Imogen froze at the words. “The News of London. West’s newspaper.”
Georgiana nodded. “We passed the information to Duncan West for release.” The countess stood, wavering on her feet. Georgiana stood with her. “My lady, please, you should sit until the doctor arrives.”
“Not West.”
The words, filled with shock and something dangerously, disturbingly close to fear, struck deep. Georgiana shook her head. “My lady?”
“West has been in his pocket for years.”
Georgiana froze. Hating the way the words struck. Hating the fact that she knew, without question, without hesitation, that the countess told the truth.
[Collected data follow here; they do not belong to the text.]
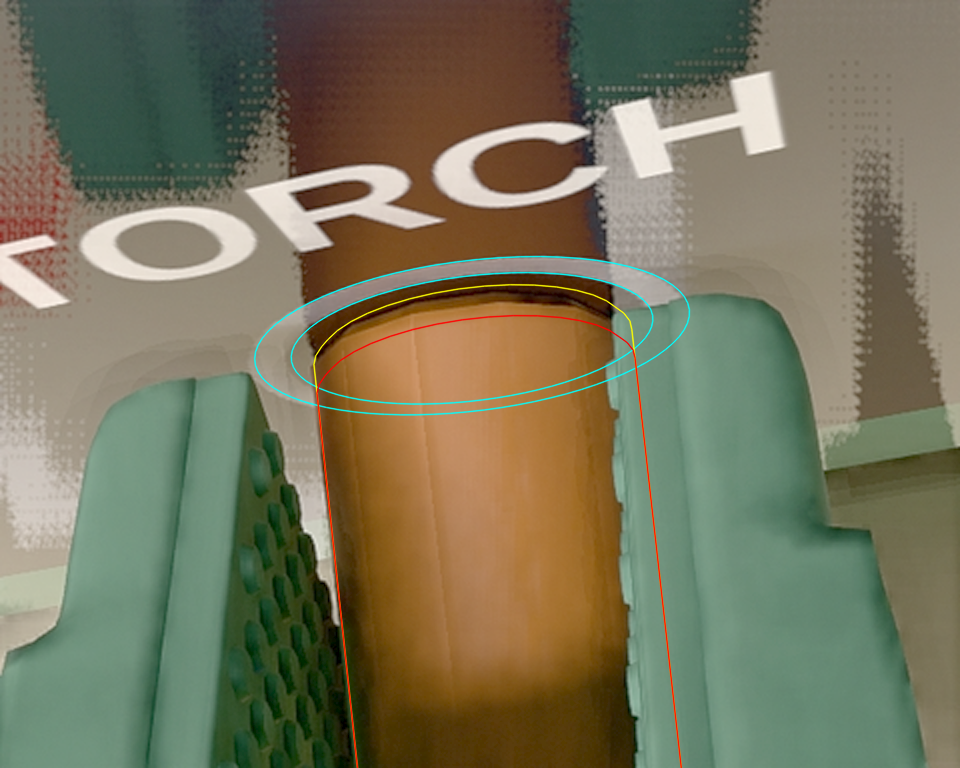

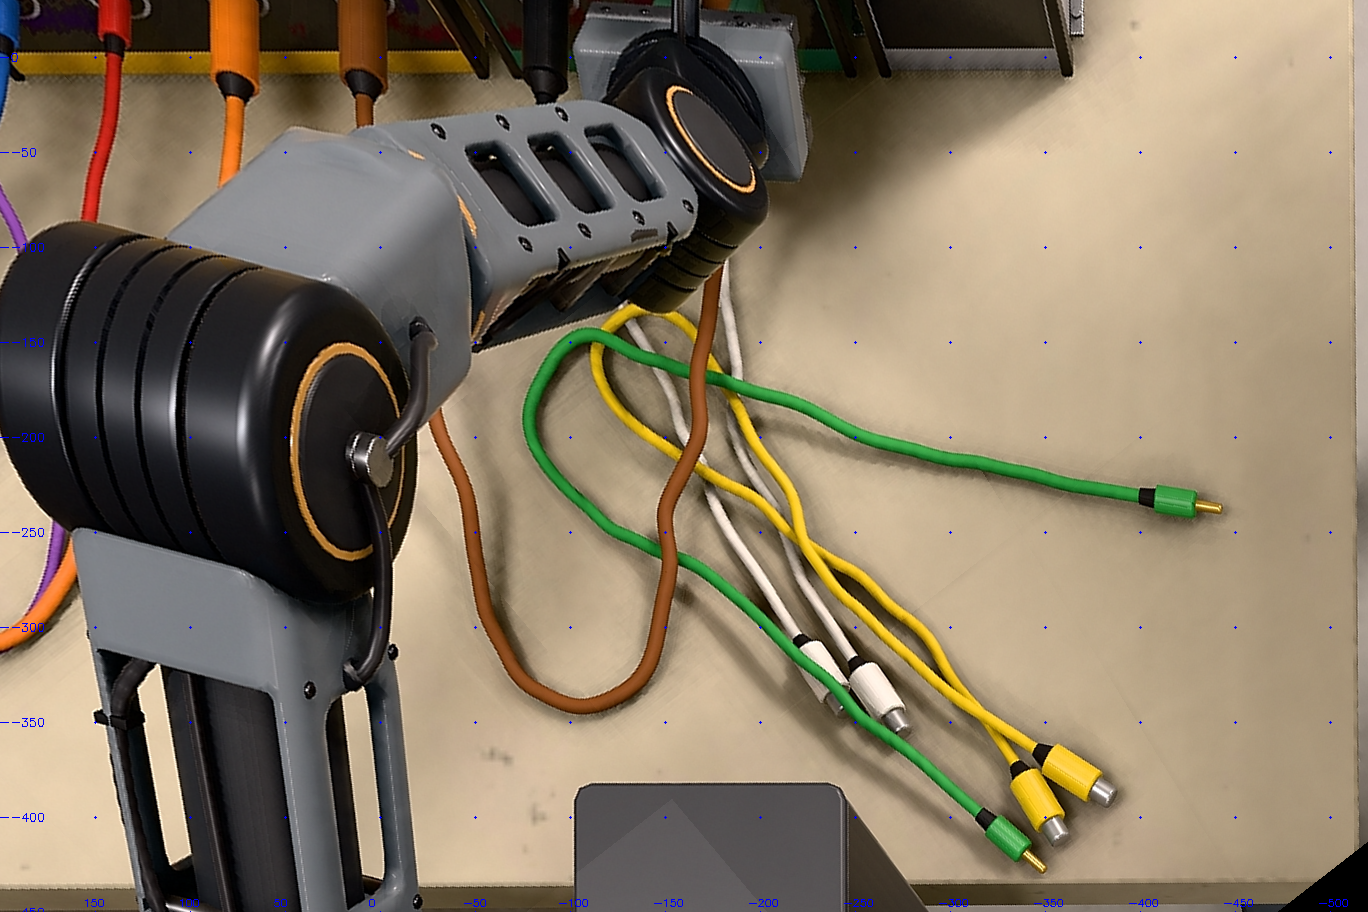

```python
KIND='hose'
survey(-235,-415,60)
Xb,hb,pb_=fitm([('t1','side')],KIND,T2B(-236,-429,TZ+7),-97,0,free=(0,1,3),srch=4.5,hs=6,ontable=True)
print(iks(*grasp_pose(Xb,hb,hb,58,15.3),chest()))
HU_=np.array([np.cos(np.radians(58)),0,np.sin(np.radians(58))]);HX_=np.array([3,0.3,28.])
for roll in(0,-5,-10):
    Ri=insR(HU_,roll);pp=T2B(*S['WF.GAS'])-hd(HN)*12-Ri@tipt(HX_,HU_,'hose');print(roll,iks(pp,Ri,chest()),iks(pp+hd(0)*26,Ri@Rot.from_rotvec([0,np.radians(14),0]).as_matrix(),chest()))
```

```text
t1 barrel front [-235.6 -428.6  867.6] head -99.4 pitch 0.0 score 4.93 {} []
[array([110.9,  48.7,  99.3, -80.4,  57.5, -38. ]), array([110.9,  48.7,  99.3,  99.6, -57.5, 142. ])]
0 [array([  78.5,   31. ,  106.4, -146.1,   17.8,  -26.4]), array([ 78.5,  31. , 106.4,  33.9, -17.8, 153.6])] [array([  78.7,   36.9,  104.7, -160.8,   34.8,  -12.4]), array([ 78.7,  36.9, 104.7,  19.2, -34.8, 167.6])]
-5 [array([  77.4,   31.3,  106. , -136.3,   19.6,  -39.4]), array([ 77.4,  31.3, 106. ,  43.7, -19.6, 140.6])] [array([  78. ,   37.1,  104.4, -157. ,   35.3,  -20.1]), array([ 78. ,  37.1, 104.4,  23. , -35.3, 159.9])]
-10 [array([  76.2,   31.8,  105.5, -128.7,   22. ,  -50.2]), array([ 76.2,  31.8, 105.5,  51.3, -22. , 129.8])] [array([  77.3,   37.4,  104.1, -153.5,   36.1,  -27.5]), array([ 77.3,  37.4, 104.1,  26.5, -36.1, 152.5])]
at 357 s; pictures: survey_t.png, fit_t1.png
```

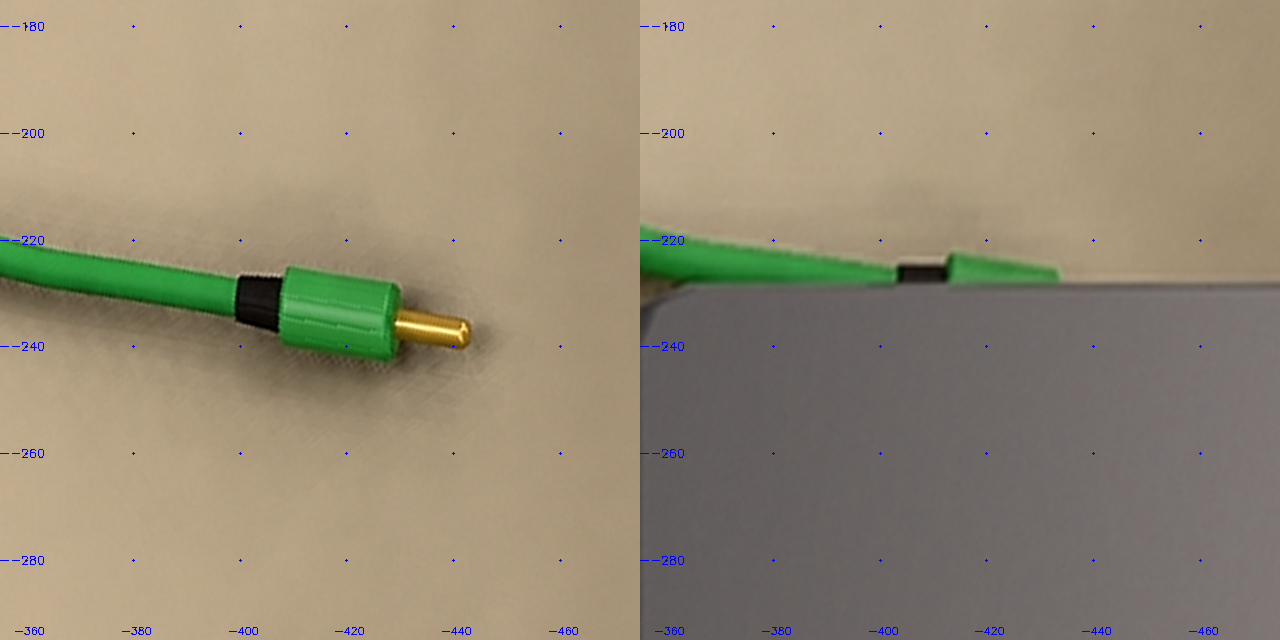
Bourne’s report earlier in the day.
West at the Worthington Ball, at the Beaufetheringstone Ball, on the sidelines because he could not dance—speaking to the earl.
She should have known it. Should have seen it . . . that Tremley and West were partners in some strange, perverse play.
It could not be true.
Why not? It would not be the first time she’d thought she knew a man. It would not be the first time she thought she loved a man.
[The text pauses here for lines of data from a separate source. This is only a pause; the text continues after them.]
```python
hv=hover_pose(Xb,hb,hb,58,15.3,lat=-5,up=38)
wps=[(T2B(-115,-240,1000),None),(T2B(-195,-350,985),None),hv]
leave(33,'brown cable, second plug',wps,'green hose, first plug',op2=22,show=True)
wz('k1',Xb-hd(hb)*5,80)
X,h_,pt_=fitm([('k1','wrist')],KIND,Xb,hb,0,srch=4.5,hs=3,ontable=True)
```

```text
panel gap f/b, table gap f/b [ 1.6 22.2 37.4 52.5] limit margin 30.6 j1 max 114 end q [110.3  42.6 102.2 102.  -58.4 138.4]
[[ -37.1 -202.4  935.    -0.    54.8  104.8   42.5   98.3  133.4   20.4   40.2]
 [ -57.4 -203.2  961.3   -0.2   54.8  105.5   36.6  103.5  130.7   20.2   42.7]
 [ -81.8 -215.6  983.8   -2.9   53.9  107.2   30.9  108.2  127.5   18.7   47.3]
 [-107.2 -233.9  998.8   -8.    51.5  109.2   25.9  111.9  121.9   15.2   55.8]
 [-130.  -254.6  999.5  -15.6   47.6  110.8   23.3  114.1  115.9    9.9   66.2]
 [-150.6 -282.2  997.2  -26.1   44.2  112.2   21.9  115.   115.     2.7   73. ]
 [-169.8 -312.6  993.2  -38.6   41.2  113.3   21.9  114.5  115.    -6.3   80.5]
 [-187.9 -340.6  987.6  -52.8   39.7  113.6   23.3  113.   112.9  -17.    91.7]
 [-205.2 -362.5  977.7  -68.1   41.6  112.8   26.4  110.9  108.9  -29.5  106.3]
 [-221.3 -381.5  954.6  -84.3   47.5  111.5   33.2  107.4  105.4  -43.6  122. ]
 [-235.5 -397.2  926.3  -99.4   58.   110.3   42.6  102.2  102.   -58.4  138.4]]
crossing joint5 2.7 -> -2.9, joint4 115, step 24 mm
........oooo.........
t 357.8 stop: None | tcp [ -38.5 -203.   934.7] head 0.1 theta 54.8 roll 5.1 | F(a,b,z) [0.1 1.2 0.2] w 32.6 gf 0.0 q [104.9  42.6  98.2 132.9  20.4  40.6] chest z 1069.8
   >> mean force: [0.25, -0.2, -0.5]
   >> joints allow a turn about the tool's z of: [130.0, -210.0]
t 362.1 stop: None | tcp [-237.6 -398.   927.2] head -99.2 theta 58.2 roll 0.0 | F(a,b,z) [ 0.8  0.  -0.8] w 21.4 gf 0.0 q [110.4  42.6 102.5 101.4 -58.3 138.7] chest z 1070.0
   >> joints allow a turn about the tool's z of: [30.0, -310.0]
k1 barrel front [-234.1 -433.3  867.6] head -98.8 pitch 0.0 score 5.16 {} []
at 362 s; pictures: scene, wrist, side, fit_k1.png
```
Except she did not think it this time.
She knew it.
And so the betrayal hurt infinitely more.
Memory flashed, the night he came to the club and revealed her as Anna. The threat she’d goaded him into issuing.
I shall tell the world your secrets.
She didn’t want to believe he would do it, but suddenly, she did not know him.
Who was he?
She crossed her arms tight over her chest, resisting the urge to grab the lady by the shoulders. Resisting the pain that flared high and tight. “Do you have proof?”
Imogen laughed, the sound high-pitched and wild. “I don’t need it. The earl has boasted about it for years. Since before our marriage. He tells anyone who will listen that West is his lapdog.”
Georgiana pulled back from the word. Lapdog.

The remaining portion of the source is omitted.